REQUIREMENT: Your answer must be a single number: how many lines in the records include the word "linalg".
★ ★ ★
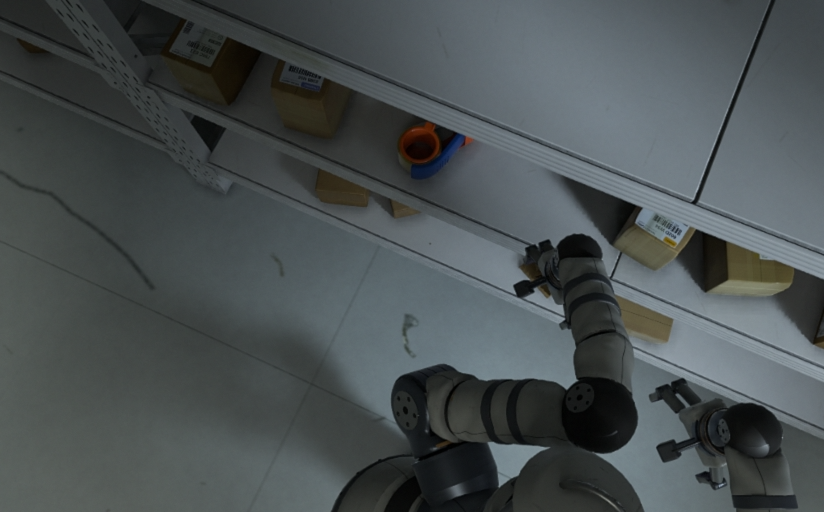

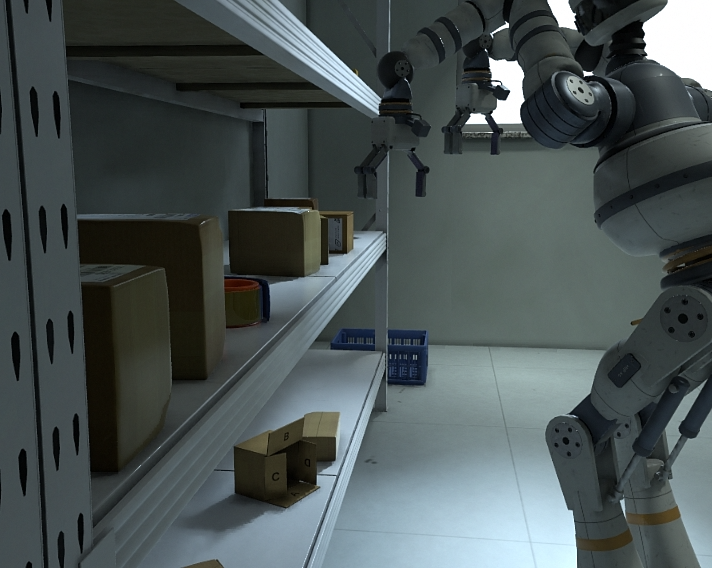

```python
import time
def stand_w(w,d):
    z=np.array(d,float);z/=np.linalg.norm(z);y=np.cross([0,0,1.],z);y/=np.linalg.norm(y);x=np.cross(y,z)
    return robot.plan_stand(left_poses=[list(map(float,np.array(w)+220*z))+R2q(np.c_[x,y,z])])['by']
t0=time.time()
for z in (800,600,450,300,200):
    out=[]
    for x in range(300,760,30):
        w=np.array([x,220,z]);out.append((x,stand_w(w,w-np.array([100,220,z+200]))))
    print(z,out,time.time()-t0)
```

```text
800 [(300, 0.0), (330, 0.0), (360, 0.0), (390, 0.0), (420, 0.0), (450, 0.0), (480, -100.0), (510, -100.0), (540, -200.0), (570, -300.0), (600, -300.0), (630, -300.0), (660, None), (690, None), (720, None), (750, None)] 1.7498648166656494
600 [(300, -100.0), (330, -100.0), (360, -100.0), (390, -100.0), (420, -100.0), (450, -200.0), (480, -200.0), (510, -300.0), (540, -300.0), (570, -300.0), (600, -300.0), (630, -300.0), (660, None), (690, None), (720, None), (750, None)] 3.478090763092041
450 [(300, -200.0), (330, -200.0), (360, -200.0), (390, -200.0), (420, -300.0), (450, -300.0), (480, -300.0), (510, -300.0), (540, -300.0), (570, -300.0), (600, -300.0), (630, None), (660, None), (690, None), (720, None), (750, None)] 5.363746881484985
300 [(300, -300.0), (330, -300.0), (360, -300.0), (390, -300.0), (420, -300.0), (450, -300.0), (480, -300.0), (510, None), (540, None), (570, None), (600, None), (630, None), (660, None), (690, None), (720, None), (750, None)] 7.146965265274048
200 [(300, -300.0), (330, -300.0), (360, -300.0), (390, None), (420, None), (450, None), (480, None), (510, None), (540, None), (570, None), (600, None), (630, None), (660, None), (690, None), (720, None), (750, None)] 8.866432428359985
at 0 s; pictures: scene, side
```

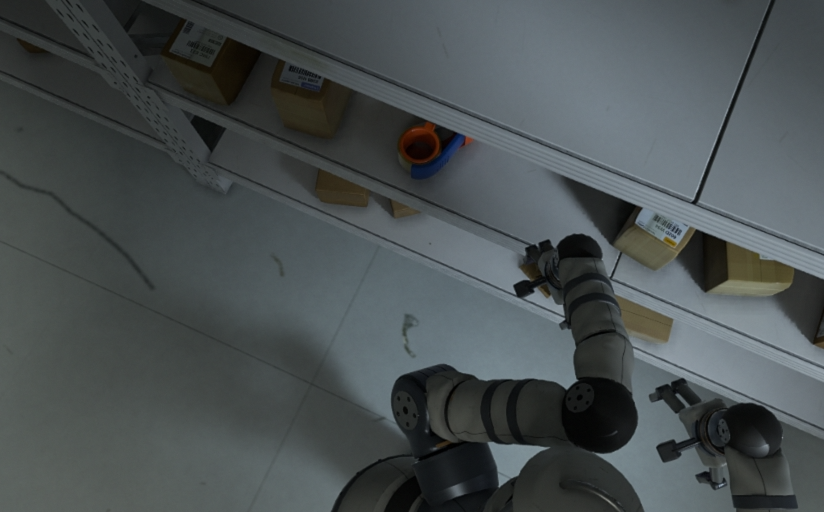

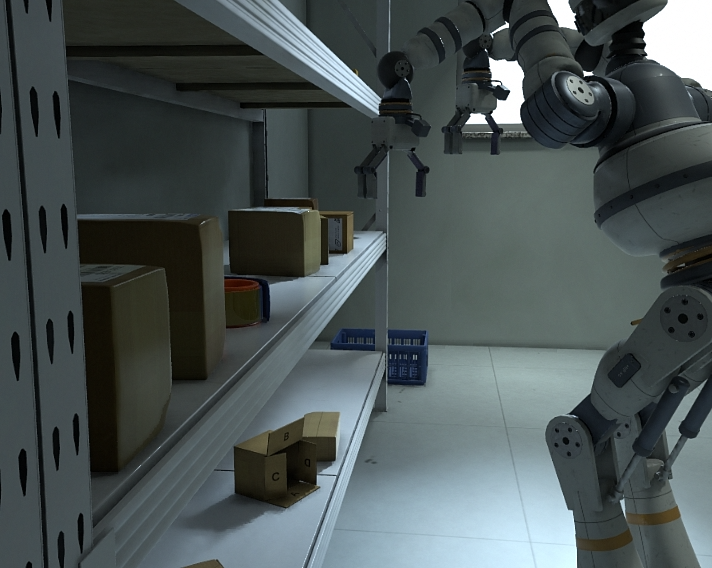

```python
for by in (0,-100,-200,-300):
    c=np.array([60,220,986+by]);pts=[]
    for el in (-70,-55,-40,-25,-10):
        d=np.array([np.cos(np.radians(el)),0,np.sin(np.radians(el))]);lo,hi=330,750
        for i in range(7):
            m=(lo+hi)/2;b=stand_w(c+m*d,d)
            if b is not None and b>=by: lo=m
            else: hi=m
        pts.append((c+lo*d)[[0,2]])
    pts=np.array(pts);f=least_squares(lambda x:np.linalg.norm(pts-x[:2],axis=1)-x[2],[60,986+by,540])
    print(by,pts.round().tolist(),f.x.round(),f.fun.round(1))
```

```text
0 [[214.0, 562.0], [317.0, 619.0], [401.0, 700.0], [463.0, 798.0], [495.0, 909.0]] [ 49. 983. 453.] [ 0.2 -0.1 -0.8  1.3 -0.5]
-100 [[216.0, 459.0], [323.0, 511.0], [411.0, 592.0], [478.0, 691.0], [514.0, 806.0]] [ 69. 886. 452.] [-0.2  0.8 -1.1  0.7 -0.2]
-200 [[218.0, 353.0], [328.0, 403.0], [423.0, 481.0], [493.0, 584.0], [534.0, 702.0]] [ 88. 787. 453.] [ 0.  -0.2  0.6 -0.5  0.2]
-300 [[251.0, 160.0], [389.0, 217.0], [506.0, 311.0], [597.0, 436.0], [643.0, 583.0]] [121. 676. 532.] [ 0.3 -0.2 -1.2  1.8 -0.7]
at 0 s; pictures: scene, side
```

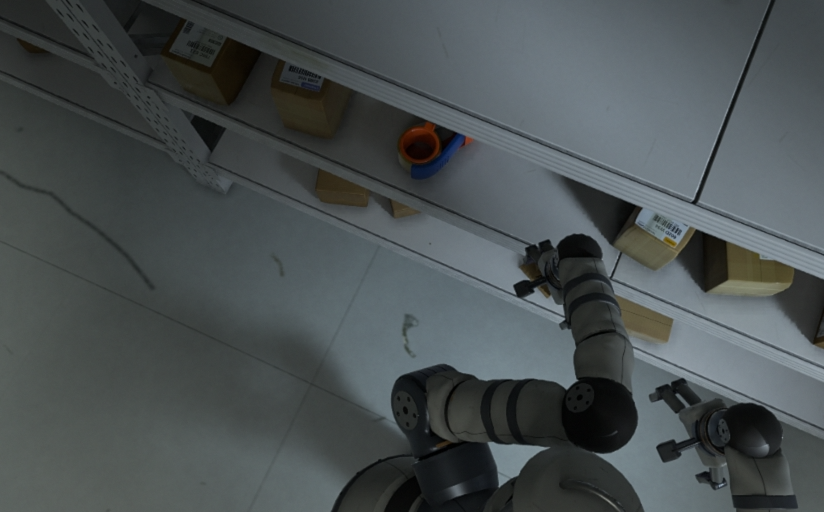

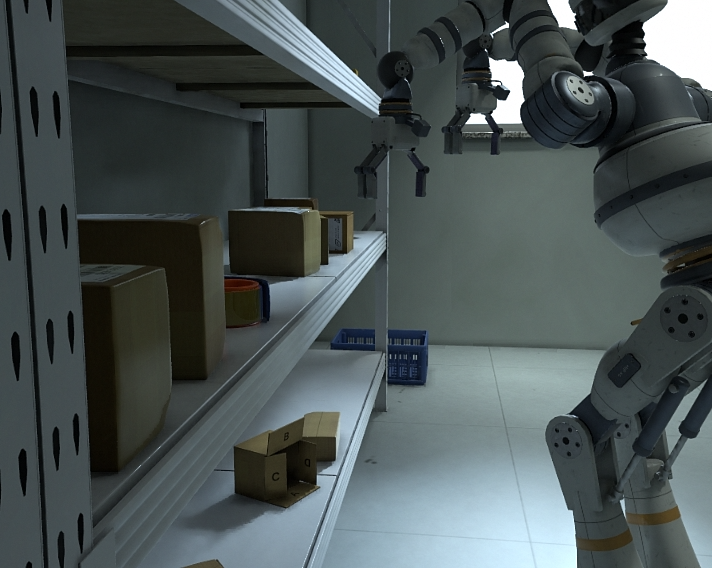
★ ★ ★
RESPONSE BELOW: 2